Perhaps scientists don't entirely understand the way gravity works; perhaps Isaac Newton's famous law of gravitation needs some revising. But that idea, says the University of Arizona's Chris Impey, is not very popular.
"Definitely most astronomers are extremely unwilling to give up Newton's law," he says. "So it's essentially a choice of two evils: You either hypothesize that Newton's law is wrong, and that our knowledge of the gravity theory is incomplete. Or, you hypothesize a fundamental microscopic particle that has never been detected in any physics lab, whose properties are only constrained by these astronomical observations. Which is a pretty uncomfortable position for physicists to be in."
Still, as Trimble explains, dark matter is the lesser of the two evils, simply because it requires fewer departures from accepted physics.
To explain the observations by revising the theory of gravity, astronomers would have to identify a few different effects, each of which would operate at a different distance scale. But with dark matter as the explanation, Trimble says, "You only need one Tooth Fairy."
[The rest is omitted, but you can visit the source and read it all.]
To many religious people, "respect for mystery" means not asking about it at all. The scientist's natural reaction to any mystery is to want to investigate it and figure it out, so that it will be a mystery no longer. It's no virtue to "respect" mysteries to the point where they aren't questioned. In fact, it strikes me more as a form of disrespect. To learn about something is to cherish it.
Hardcore materialists, as I define them, believe that "intelligent" people have solved the problem of existence, and that there are no unknown unknowns.
Obviously, anyone who thinks there is nothing more to be discovered would not be interested in scientific research. What would be the point? We hardcore materialists believe that there are no unknowable unknowns worth considering.
Ah, there's the rub.
I wish they had described the physical implications of a "flat" rotation curve. Evidently I had quite the wrong picture of how galaxies rotate, one corresponding to the non-flat rotation curve of a disk.
I assume the positive slope of that line in that example comes from the increasing linear velocity--the angular being constant. If the line height at a given radius is linear velocity, that would mean that the outer parts of a galaxy (with its flat rotation curve) are indeed rotating much slower (angular velocity) than the inner parts after all, which doesn't sound like the problem befuddling astronomers at all.
That's right. The speed of the stars is constant throughout much of the galaxy, unlike a record album, in which the outer edge moves at a faster speed than the innermost groove.
which doesn't sound like the problem befuddling astronomers at all.
It's a huge problem, as according to Kepler's laws, the speed should be inversely proportional to the square root of the radius. It's not.

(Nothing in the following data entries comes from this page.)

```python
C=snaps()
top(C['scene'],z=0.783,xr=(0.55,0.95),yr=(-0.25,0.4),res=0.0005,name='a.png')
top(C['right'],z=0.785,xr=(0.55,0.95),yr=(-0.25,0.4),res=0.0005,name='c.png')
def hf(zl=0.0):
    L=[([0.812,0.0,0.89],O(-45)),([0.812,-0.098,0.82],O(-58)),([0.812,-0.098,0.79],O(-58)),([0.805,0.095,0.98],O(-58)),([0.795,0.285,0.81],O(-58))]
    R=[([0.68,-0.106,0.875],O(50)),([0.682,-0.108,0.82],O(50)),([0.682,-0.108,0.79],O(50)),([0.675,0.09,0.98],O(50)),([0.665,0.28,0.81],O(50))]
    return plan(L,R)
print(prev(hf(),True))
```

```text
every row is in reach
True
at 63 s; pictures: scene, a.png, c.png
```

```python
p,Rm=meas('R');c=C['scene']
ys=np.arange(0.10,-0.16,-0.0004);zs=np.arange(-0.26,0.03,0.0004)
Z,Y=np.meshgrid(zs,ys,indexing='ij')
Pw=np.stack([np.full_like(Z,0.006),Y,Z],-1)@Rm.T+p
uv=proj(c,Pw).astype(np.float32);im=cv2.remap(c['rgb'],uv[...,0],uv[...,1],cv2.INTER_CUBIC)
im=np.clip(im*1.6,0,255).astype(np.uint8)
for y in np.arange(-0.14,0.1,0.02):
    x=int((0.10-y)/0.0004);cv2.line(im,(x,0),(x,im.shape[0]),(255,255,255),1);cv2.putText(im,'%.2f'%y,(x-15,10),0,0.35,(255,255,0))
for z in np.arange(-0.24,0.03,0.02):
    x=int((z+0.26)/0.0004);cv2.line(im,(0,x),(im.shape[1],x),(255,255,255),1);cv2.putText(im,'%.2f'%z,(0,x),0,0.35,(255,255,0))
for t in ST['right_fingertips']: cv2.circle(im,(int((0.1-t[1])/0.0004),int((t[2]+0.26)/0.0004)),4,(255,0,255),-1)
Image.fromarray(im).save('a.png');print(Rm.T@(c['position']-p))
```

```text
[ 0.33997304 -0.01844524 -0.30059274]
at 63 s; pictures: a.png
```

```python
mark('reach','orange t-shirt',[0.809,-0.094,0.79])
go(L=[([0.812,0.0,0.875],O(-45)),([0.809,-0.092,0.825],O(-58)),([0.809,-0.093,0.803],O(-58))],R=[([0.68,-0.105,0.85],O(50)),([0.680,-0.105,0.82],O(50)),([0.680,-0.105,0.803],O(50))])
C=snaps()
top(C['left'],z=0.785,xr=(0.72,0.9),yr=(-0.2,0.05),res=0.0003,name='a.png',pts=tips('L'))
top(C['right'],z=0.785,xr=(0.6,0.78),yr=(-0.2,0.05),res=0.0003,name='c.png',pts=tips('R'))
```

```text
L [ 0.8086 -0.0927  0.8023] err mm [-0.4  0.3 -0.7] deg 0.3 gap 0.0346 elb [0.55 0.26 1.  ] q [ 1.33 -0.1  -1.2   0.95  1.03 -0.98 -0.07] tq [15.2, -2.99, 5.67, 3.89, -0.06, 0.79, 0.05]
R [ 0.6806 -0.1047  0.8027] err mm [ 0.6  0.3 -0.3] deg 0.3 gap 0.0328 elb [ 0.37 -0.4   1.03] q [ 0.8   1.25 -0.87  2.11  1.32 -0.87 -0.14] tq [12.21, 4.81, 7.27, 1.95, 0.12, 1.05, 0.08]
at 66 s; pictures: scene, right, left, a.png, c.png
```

So name an unknowable unknown that's worth my time to ponder.
OTOH, I know you would not pursue any unknowable unknown worth considering. I presume you wouldn't even know that you didn't know.
The change is actually quite instructive, because it says something about my understanding of man as a limited, contingent agent, and your apparent understanding of him as capable of rendering everything "worth considering" knowable.
I concur. Thanks, Herr Physiker, it is wise to get out of the way of the pros so I can add nothing. I also found another paper on the calculation of galactic angular velocity. The Disk Rotation of the Milky Way Galaxy
Aye, but the religious are in that boat, too. The key difference lies in our treatment of the knowable unknown: how did the physical universe develop, how does the machinery of life work, how does the brain perform the act of consciousness, how do particles come to have the masses they do...
The rotation of the disk of the Milky Way Galaxy is analyzed. It rotates neither as a solid disk, nor in accordance with individual keplerian orbits. Rather the disk executes a form of differential rotation which suggests that a considerable fraction of its mass resides in the outer portions of the Galaxy.
Turntable needs oil. The Intelligent Maintainance Man is asleep on the job.
...no miracle there; that happens naturally in any refractive medium...
and even stop it cold, and then re-start its' motion on command.
It "stops" light in exactly the same sense that a tape recorder "stops" sound. It's a technological breakthrough, don't get me wrong, but it's no challenge to our understanding of nature.
... And to what purpose.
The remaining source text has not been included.